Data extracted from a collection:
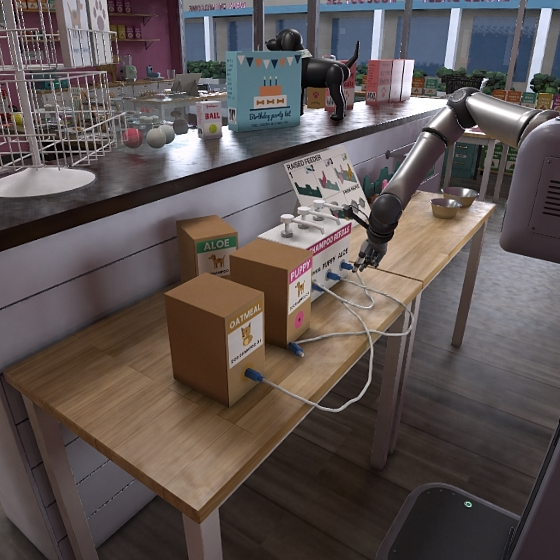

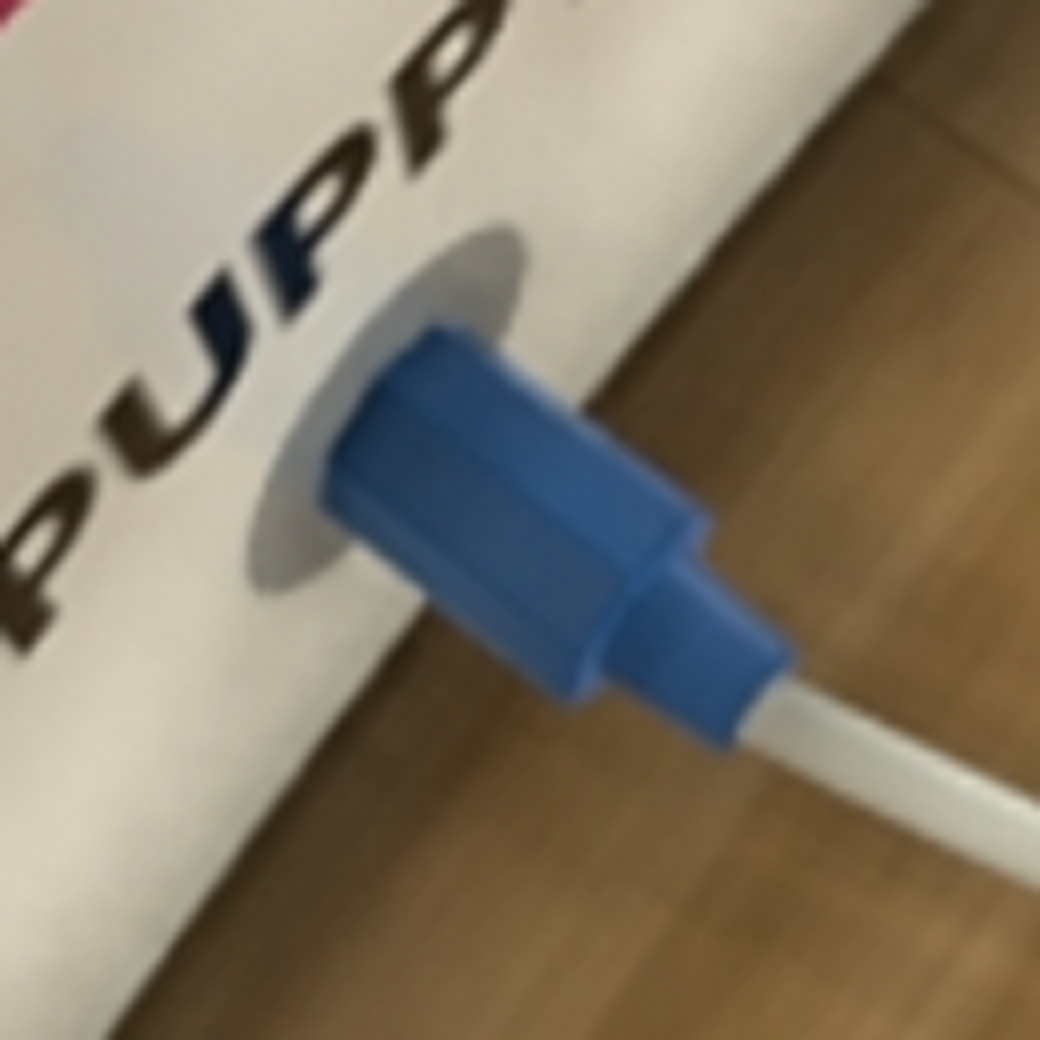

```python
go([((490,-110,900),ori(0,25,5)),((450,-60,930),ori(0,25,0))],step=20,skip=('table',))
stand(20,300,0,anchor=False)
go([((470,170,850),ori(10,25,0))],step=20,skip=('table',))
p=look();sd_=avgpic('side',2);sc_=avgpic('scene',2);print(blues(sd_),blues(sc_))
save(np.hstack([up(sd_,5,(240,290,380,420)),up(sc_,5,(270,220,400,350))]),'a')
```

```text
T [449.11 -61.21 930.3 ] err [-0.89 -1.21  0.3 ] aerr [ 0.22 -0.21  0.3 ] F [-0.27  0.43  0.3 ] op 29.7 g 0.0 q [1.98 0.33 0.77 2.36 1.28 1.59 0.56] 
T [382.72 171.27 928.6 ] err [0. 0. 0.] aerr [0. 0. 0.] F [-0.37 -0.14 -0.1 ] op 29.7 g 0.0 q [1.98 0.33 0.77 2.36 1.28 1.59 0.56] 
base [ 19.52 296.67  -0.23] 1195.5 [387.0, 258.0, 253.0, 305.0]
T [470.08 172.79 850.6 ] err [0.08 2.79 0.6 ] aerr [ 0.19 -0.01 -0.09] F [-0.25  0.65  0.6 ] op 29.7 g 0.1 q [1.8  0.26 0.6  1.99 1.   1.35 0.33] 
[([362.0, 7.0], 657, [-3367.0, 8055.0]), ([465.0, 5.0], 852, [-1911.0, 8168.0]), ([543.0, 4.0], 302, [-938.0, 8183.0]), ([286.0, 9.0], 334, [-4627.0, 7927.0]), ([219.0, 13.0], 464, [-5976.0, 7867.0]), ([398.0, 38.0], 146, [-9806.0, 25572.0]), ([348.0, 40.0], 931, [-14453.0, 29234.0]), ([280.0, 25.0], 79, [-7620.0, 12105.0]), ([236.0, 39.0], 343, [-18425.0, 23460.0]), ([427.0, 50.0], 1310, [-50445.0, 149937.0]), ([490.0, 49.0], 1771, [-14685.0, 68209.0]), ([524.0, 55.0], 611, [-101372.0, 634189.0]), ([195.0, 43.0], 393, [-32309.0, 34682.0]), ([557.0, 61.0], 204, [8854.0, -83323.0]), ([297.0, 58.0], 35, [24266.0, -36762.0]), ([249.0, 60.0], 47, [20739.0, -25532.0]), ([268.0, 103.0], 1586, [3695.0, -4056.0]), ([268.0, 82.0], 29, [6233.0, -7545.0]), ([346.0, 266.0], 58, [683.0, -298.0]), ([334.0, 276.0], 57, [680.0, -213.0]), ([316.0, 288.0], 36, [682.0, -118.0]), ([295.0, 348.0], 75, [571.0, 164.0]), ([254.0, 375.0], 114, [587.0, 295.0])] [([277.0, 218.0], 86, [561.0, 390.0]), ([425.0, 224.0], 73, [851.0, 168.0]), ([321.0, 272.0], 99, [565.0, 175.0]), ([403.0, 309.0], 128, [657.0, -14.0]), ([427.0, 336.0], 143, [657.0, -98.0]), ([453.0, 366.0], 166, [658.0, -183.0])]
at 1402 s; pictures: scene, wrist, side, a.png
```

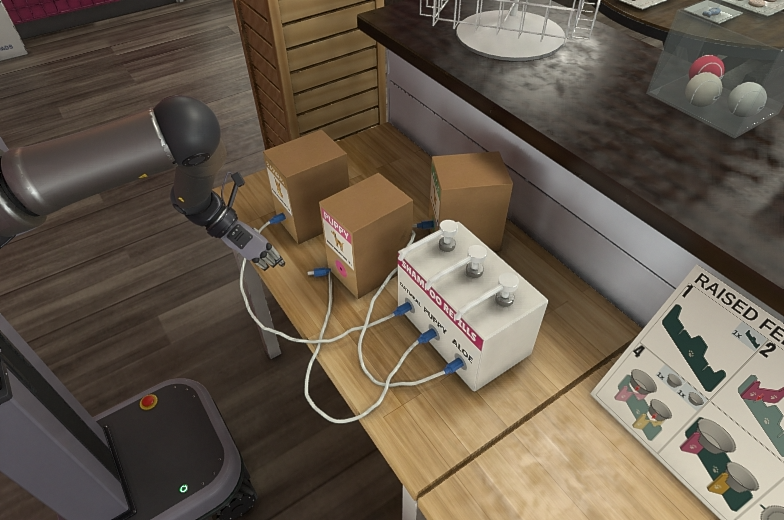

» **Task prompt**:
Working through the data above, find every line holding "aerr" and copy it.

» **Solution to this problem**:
T [449.11 -61.21 930.3 ] err [-0.89 -1.21  0.3 ] aerr [ 0.22 -0.21  0.3 ] F [-0.27  0.43  0.3 ] op 29.7 g 0.0 q [1.98 0.33 0.77 2.36 1.28 1.59 0.56] 
T [382.72 171.27 928.6 ] err [0. 0. 0.] aerr [0. 0. 0.] F [-0.37 -0.14 -0.1 ] op 29.7 g 0.0 q [1.98 0.33 0.77 2.36 1.28 1.59 0.56] 
T [470.08 172.79 850.6 ] err [0.08 2.79 0.6 ] aerr [ 0.19 -0.01 -0.09] F [-0.25  0.65  0.6 ] op 29.7 g 0.1 q [1.8  0.26 0.6  1.99 1.   1.35 0.33] 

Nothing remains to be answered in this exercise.